Here is an excerpt from my book Goat Water Is Not What You Think, which will be published in early February. The book chronicles our four winters on the Caribbean island of Montserrat, leading up to the volcanic eruption which destroyed our house, killed 19 people and made two-thirds of the island uninhabitable.
William Owensby,
our neighbor down the hill, arrived at our front gate with a burlap sack full
of banana shoots and his cutlass to plant MY banana plantation—the plantation
that within a few months would feed our family and, if we were lucky, half of
Spanish Point, as our subdivision was known, with lovely bananas. Or so I
fantasized.
William had timed
his arrival to plant, he said, “by the moon, two days after the first quarter.”

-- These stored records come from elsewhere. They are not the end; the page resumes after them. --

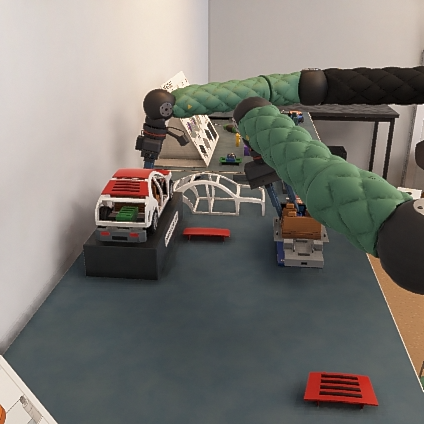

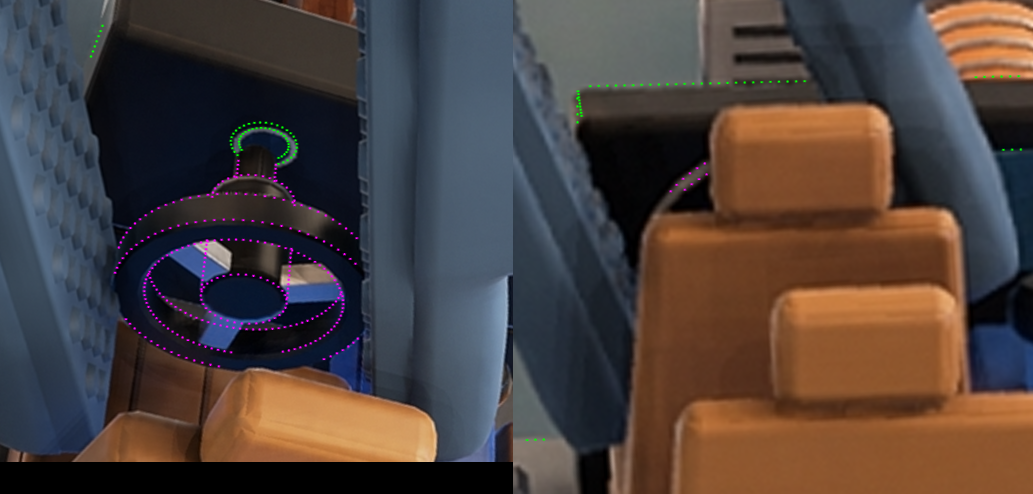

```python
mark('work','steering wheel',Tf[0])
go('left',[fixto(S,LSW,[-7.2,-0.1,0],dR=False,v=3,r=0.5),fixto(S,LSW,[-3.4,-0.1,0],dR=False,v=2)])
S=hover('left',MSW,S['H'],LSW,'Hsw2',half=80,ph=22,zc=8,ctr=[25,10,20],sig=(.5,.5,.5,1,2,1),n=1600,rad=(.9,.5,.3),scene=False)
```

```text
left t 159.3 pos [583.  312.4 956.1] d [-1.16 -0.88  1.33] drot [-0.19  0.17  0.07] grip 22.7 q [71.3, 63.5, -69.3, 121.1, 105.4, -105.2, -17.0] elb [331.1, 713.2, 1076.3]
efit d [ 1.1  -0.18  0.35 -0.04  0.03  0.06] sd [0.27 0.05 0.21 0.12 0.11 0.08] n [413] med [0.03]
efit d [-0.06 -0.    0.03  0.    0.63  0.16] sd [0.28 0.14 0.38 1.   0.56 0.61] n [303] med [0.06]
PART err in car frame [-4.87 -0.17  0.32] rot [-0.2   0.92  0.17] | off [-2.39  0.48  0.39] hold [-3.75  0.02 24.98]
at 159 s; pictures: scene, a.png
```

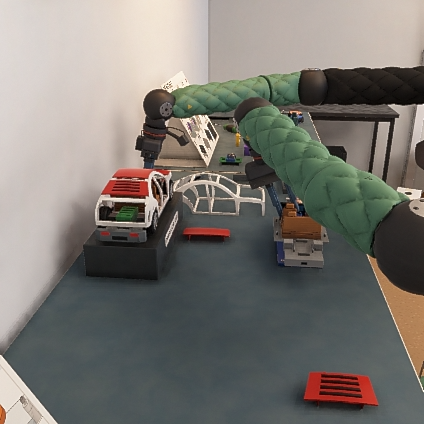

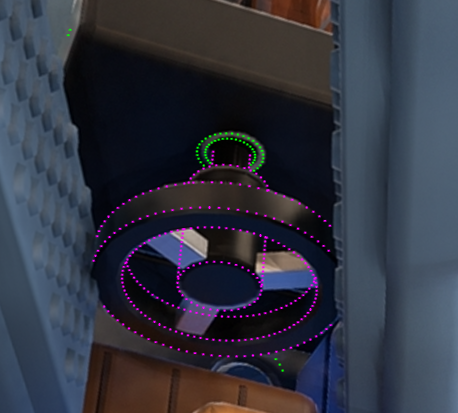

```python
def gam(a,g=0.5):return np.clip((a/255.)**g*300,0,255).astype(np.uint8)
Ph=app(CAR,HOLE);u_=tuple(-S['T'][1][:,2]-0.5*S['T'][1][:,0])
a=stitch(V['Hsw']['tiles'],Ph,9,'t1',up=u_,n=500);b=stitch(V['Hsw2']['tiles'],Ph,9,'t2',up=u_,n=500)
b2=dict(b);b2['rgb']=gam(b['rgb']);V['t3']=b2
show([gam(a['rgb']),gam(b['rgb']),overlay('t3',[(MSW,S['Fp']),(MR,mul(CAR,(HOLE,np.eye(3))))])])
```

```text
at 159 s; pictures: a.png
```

This was a serious thing and had to be strictly adhered to. He said all this
without even the hint of a smile, so I didn’t smile either….
Every now and
then, William would appear at our gate with goat meat meant as a gift. The
first time this happened he said he had made his kill that morning. I asked,
“Oh, which one?” He said it was the little male I’d seen running around with
his twin, a female I had named “Nice Girl.”
I said, “Oh, poor
thing.” I felt kind of sad.
William shrugged.
“He should know that’s what he was born for.” Females were jealously guarded
because they could produce more young. But the life of the male goat – except
for big billy – wasn’t worth much.
I thanked him for
the plastic bag containing the goat roast and another containing a big piece of
cake that his wife Mamie had baked. We ate the cake right away, but we put the
goat in the freezer. In two weeks, when I got up the nerve to thaw it out and
cook it, we could pretend it had come from the grocery store. We came to call
this ploy “running it through the freezer.”